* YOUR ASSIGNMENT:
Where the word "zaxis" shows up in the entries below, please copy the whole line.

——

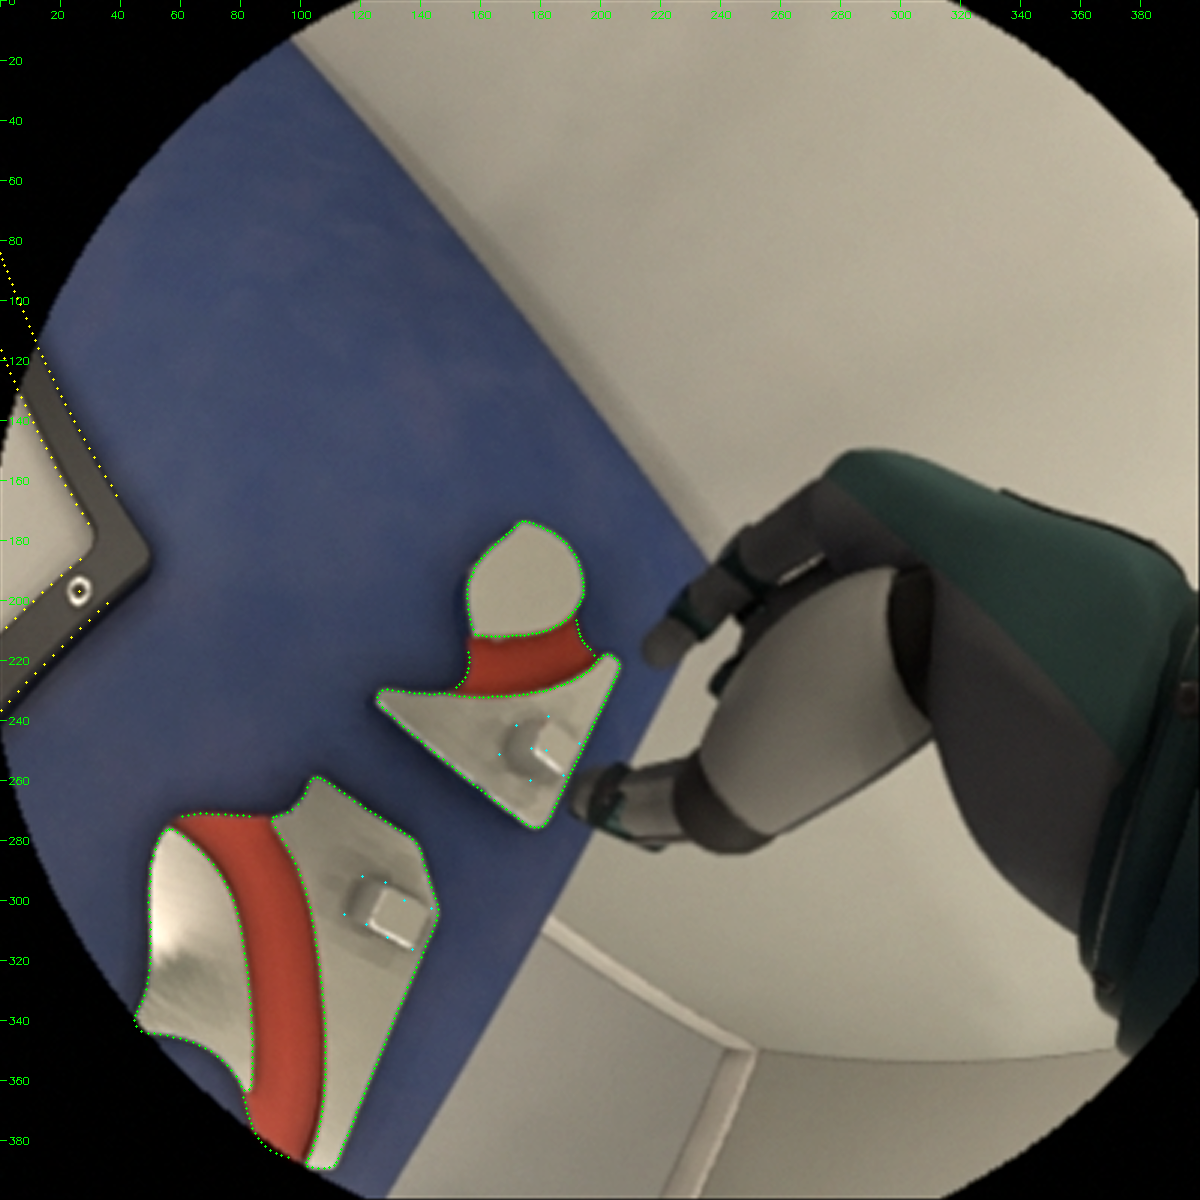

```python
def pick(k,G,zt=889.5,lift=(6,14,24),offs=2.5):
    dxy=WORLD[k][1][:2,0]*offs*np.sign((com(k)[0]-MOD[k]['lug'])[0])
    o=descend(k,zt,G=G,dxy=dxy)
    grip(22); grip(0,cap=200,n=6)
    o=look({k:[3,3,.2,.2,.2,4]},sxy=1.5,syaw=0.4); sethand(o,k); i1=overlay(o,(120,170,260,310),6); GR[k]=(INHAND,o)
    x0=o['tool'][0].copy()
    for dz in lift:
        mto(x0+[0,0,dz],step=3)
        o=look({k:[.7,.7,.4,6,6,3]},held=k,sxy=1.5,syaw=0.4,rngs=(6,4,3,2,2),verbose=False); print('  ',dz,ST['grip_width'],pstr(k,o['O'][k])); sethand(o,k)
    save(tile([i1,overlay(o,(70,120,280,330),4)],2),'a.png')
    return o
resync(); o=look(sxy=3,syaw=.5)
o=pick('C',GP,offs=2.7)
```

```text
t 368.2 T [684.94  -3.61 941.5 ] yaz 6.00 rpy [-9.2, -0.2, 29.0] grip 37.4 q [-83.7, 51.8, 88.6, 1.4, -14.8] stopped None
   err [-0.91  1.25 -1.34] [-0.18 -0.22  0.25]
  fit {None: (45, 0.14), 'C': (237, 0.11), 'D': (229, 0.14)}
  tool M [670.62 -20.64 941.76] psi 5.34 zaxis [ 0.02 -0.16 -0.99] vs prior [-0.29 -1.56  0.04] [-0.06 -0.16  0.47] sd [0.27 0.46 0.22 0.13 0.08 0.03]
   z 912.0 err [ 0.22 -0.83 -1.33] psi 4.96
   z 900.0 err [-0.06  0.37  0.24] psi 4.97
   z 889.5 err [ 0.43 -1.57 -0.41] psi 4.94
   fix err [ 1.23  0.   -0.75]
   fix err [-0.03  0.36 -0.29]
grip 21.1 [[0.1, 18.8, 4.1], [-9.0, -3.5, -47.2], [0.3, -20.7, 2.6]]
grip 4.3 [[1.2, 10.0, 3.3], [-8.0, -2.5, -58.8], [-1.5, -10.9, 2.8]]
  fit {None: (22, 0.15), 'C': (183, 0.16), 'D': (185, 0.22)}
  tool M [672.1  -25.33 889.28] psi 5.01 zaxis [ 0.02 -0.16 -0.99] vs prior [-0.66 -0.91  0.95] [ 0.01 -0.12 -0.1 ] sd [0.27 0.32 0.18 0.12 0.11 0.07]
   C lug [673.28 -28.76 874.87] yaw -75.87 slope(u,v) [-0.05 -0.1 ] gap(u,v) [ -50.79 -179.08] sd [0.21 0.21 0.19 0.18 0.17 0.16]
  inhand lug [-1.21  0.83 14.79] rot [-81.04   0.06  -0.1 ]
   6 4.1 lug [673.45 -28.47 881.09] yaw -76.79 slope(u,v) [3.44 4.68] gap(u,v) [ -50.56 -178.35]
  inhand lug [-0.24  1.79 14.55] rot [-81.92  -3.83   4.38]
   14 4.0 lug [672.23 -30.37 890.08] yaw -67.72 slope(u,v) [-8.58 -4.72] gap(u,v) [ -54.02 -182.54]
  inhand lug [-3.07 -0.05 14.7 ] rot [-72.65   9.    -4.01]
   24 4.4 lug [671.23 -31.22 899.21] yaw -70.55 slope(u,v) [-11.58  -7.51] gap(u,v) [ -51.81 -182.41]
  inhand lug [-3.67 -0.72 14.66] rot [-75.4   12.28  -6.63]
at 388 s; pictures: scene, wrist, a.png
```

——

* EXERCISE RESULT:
  tool M [670.62 -20.64 941.76] psi 5.34 zaxis [ 0.02 -0.16 -0.99] vs prior [-0.29 -1.56  0.04] [-0.06 -0.16  0.47] sd [0.27 0.46 0.22 0.13 0.08 0.03]
  tool M [672.1  -25.33 889.28] psi 5.01 zaxis [ 0.02 -0.16 -0.99] vs prior [-0.66 -0.91  0.95] [ 0.01 -0.12 -0.1 ] sd [0.27 0.32 0.18 0.12 0.11 0.07]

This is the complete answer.